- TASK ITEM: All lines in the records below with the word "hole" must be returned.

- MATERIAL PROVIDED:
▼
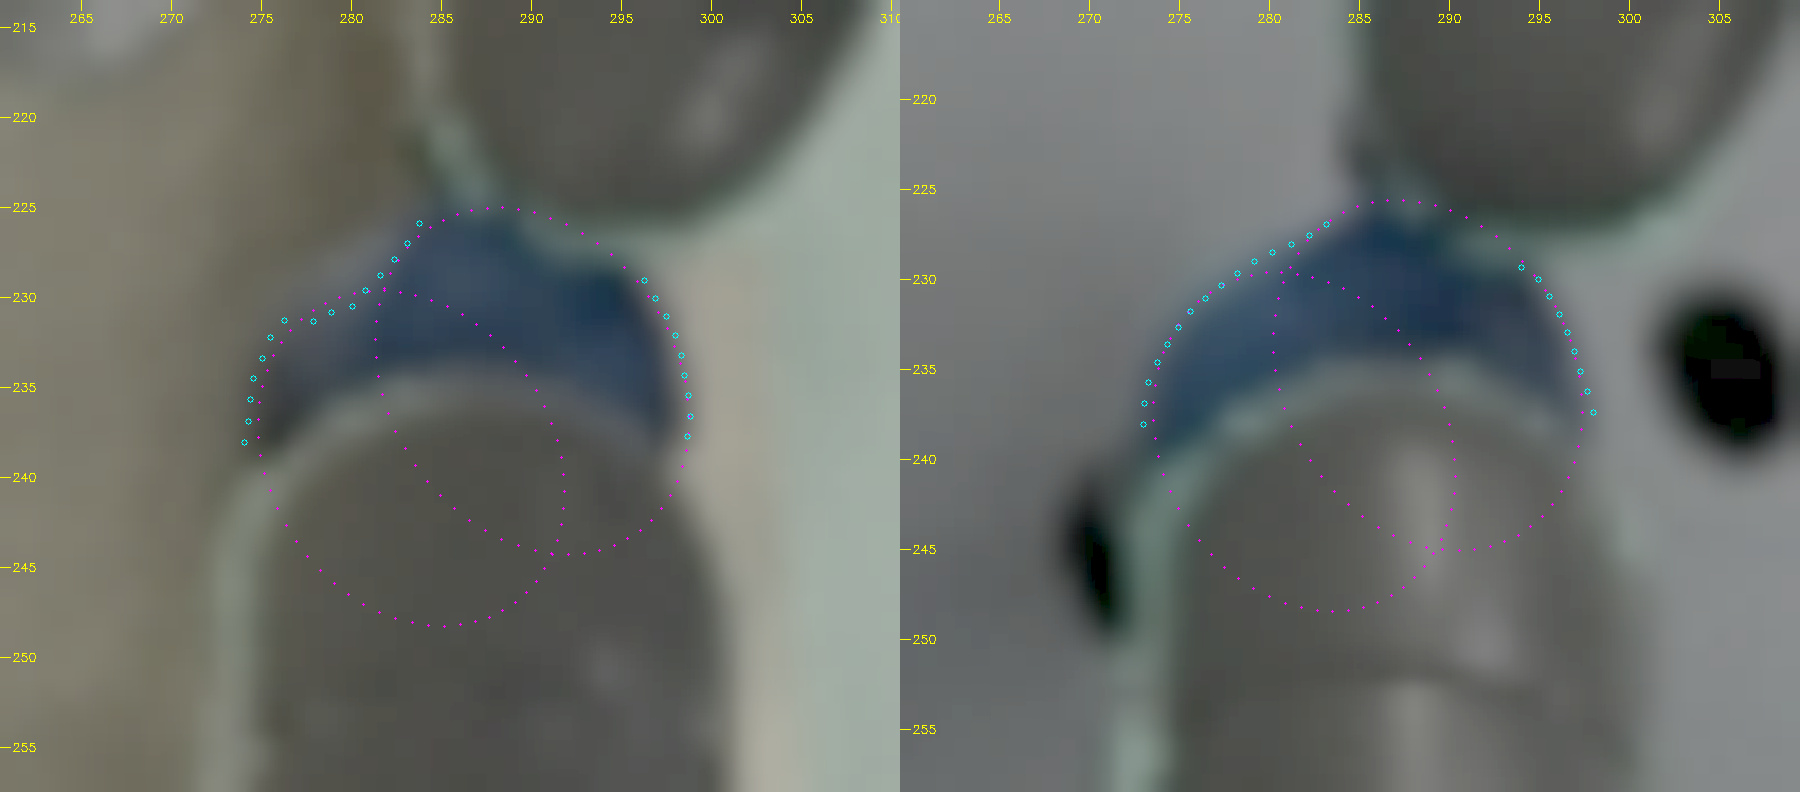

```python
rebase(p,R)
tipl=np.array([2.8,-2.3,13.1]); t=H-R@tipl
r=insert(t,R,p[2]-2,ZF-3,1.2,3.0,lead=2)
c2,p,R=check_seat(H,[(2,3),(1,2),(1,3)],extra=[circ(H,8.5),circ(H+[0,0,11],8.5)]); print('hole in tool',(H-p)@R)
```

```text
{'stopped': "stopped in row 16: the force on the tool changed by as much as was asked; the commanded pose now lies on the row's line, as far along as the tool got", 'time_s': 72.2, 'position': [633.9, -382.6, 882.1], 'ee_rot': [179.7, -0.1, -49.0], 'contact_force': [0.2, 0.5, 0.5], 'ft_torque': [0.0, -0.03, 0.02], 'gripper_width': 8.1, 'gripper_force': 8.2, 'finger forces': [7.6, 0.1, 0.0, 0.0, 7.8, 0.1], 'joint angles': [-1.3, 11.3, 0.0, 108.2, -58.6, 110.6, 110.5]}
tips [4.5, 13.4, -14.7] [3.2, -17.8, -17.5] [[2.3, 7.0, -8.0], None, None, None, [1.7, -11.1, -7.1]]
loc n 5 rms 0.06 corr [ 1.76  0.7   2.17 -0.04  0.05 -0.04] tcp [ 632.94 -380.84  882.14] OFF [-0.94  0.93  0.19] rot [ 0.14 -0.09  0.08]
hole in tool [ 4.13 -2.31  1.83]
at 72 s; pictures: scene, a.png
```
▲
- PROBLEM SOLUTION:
c2,p,R=check_seat(H,[(2,3),(1,2),(1,3)],extra=[circ(H,8.5),circ(H+[0,0,11],8.5)]); print('hole in tool',(H-p)@R)
hole in tool [ 4.13 -2.31  1.83]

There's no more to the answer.